NOTE:
This article is currently unfinished.
It's tempting to imagine that, for a period of time from the start of biological evolution, selfish greed was absent. A period in which organisms went about their business, searching for resources, such as food, those happening to more often and more quickly come upon resources, and/or having some genetic advantage in that, better surviving.
DARWINISM
An organism's genetic make-up guides its morphological, thus functional, development as well as its behavioural dispositions. A process that, within its constraint, can be modulated by environmental influences even at the level of gene expression (epigenetics). The organism does not get to choose its genetic make-up as it is established at the moment of conception. Furthermore, it is unalterable and effectively unique to it and its genetically-identical sibling(s), if any.
Because of this uniqueness, a variability exists across organisms in terms of range of abilities, and the limits of those abilities (potentials), thus fitness to survive and succeed in any particular environment. If an organism survives to reproductive age and reproduces, its progeny will thereby have inherited its 'fitter' genes, thus the survival and success advantage they confer.
But absent any urge to be selfishly greedy there was thus an absence of any hostilities between any one organism and any other. Such a world, therefore, is one of competition, of winners and losers, but it's a world of passive competition.
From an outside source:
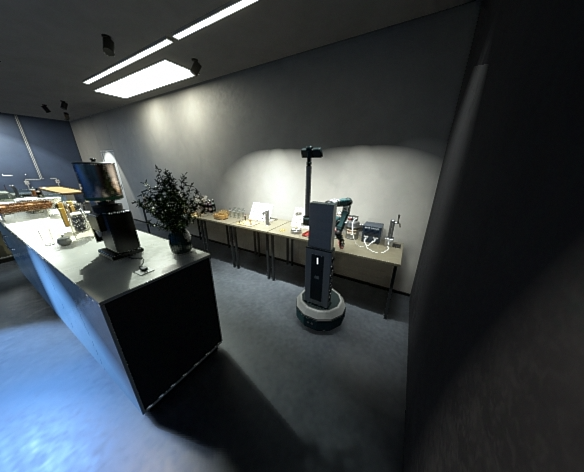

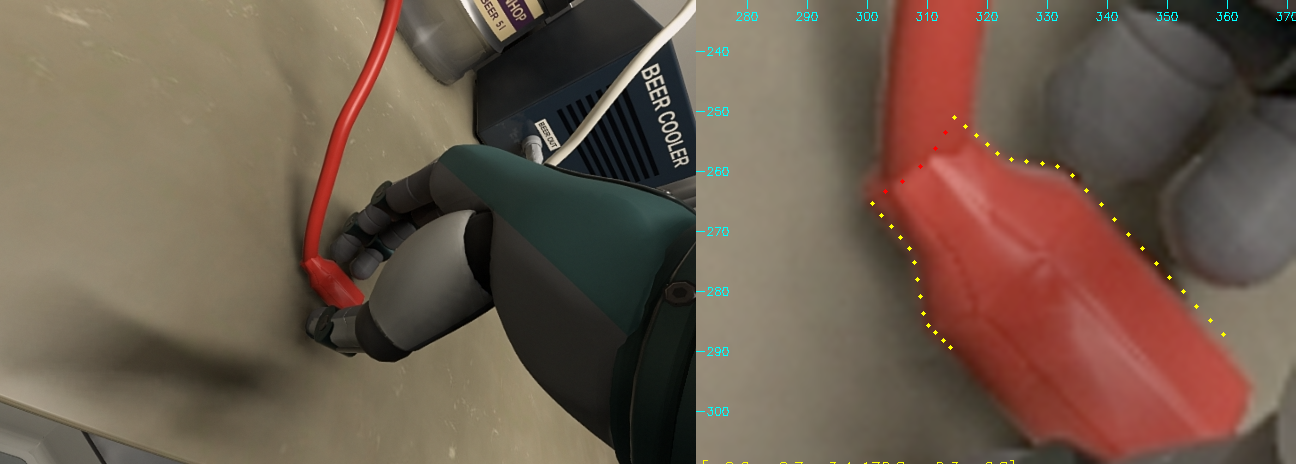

Regardless of the temporal origin of selfish greed, many, many millions of years ago, however, the fact is that it has existed ever since.
It swept aside any passivity in competition, replacing it with active competition, the organisms then having the urge to be selfishly greedy, enjoying its tremendous advantage. Now driven to attack each other, the genetically fitter overcome their targets, at worst disabling, at best killing, them, the latter scenario additionally then presenting the victims themselves as possible sources of edible food. All of this this lessening, or extinguishing, victims' ability to find resources thus survive, meaning greater accessibility to more resources for the victors.
In order for selfish greed to play out, an organism must be able to identify itself from others. Perceived similarities and differences between organisms became the basis of in- and out-grouping, in-grouping on the basis of similarity; out-grouping on the basis of difference. Today, in the sphere of humanity, positive feelings towards others perceived similar to oneself, and negative feelings towards others perceived as different to oneself—prejudice—and its behavioural manifestation—discrimination—are all too alive and well.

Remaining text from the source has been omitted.